Kan u van dienst zijn: etmoid bot

Wanneer dit voedsel eindigt, komt broedsel voor en brengt het fokken extra tijd in hun moeder, buiten het ei, waar hun rijping doorgaat.

De ovoviviparos hebben geen placenta of navelstreng, zoals het geval is van de lever, dus ze kunnen niet meer voedsel aan hun jong geven dan die in het ei.

De jongeren worden meer ontwikkeld dan die van oviparous soorten

De jongeren worden vrijgelaten na het uitkomen, wat erg belangrijk is voor hun overleven, omdat ze meer in staat zijn zich te voeden en zich beter te verdedigen in hun habitat.

Als ze zich vergelijken met de jeugd van andere dieren met een ovipareuze reproductie, zijn de jongeren van ovoviviparous dieren groter en meer ontwikkeld, wat betekent dat ze minder kwetsbaar zijn en een grotere kans krijgen om te overleven zonder hun ouders.

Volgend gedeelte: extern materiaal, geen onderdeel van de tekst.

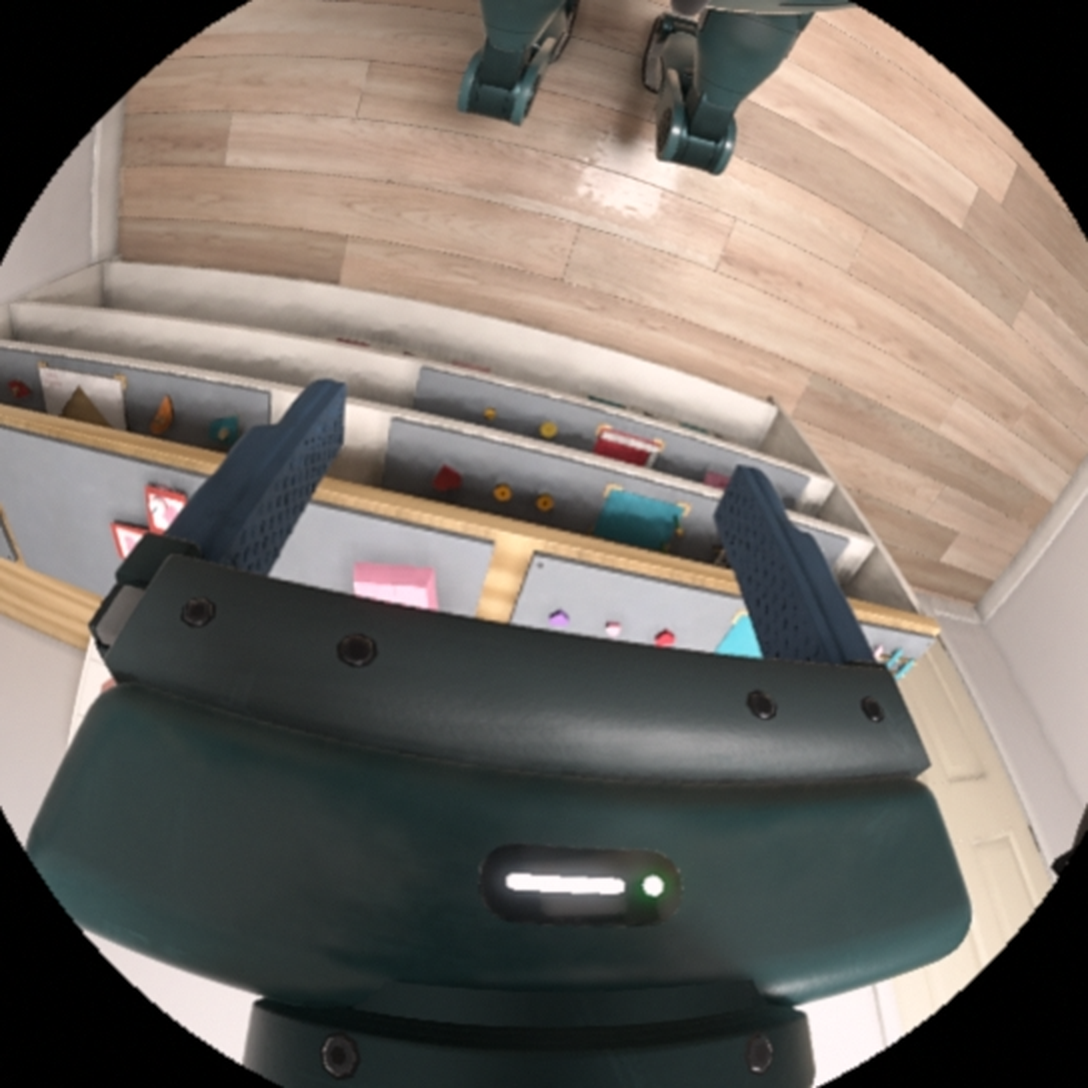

Voorbeelden van ovoviviparous dieren

Er zijn veel voorbeelden van ovoviviparous dieren in de natuur, vooral wat betreft aquatisch, reptiel of soortgelijke en ongewervelde dieren, hier sommigen:

- Hij Smerige haai ((Cetorhinus maximus): Het is de tweede grootste vis in de zee. Ze hebben 2 tot 6 jonge per reproductieve cyclus, die worden geproduceerd in eieren in het vrouwtje, die binnen uitkomen en worden vrijgegeven als volledig gevormd offshore.

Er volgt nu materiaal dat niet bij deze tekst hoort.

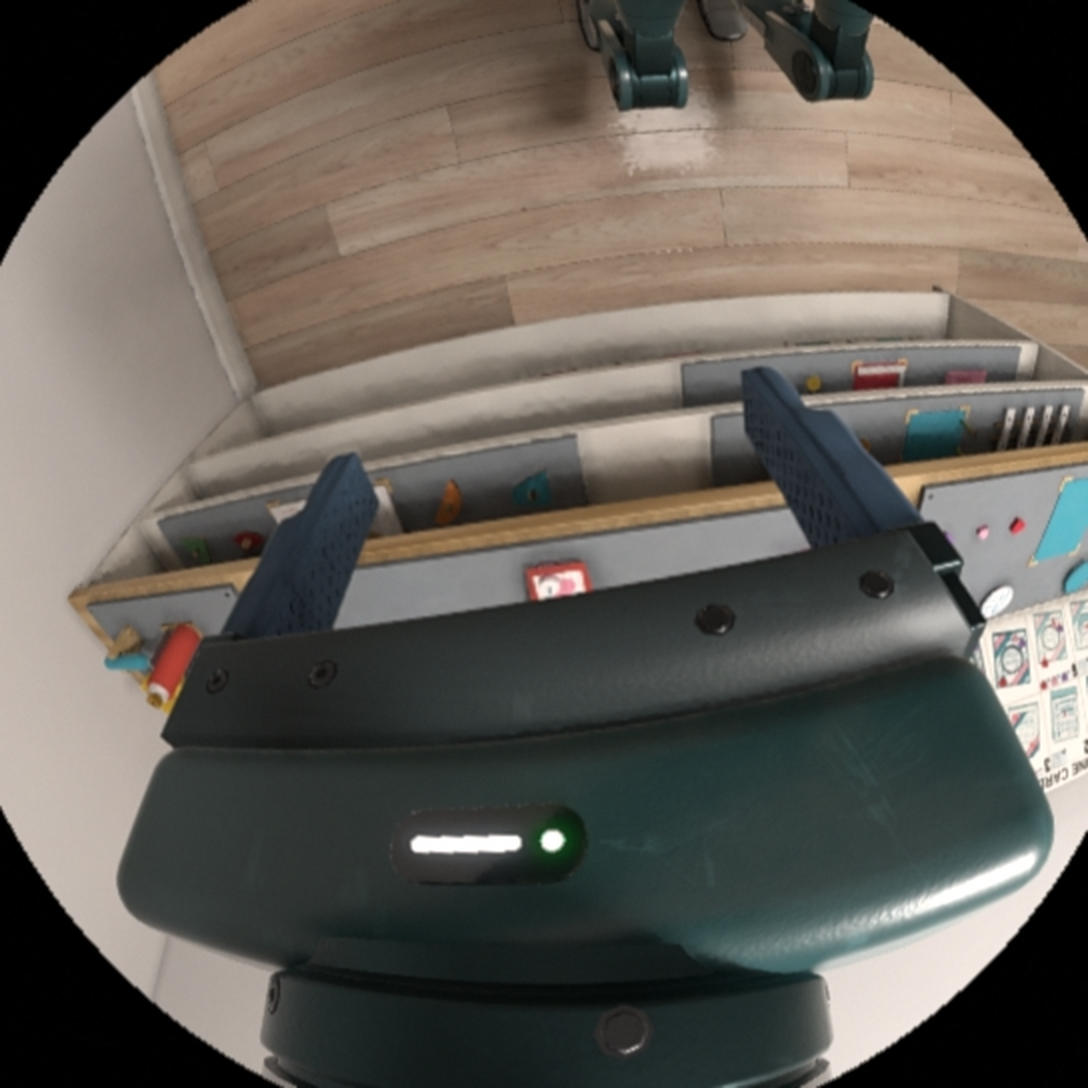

- De Liga slang ((Thamnophis sortalis): Van de meest voorkomende slangen in Noord -Amerika, die kunnen worden gevonden vanuit Canada naar de kust van Florida.

- De ruiters van zee (geslacht Zeepaardje): Kleine mariene dieren die worden gekarakteriseerd omdat vrouwen eieren afzetten bij mannen, die ze incuberen totdat ze binnen uitkomen en jong worden ontwikkeld, worden in water vrijgelaten.

- De Roughvipers ((Vipera Aspis): Een soort veel voorkomende Viper in Europa (het meet minder dan één meter lang).

- Hij Lución golf "Kristalcake”(Anguis fragilis): Een soort hagedis zonder benen die eruit ziet als een slang (gerelateerd aan reptielen).

Referenties

  1. Abrupt, r. C., & Abrupt, g. J. (2003). Ongewervelde dieren (nee. QL 362. B78 2003). Basisstapel.
  2. Hickman, c. P., Roberts, l. S., Larson, a., Ober, W. C., & Garrison, c. (2001). Geïntegreerd profiel van zoölogie (vol. vijftien). New York: McGraw-Hill.
  3. Kardong, K. V. (2002). Gewervelde dieren: vergelijkende anatomie, functie, evolutie (nee. QL805 K35 2006). New York: McGraw-Hill.
  4. Solomon, E. P., Berg, L. R., & Martin, D. W. (2011). Biologie (9e edn). Brooks/Cole, Cengage Learning: VS.
  5. Tremblay, e. (1997). Embonische ontwikkeling; Ovipariteit en vivipary, (pp. 257-260). Ben-Dov en., Hodgson Ch. J. (Eds). Zachte schaal insecten-their biologie, natuurlijke vijanden en controle. Amsterdam, New York.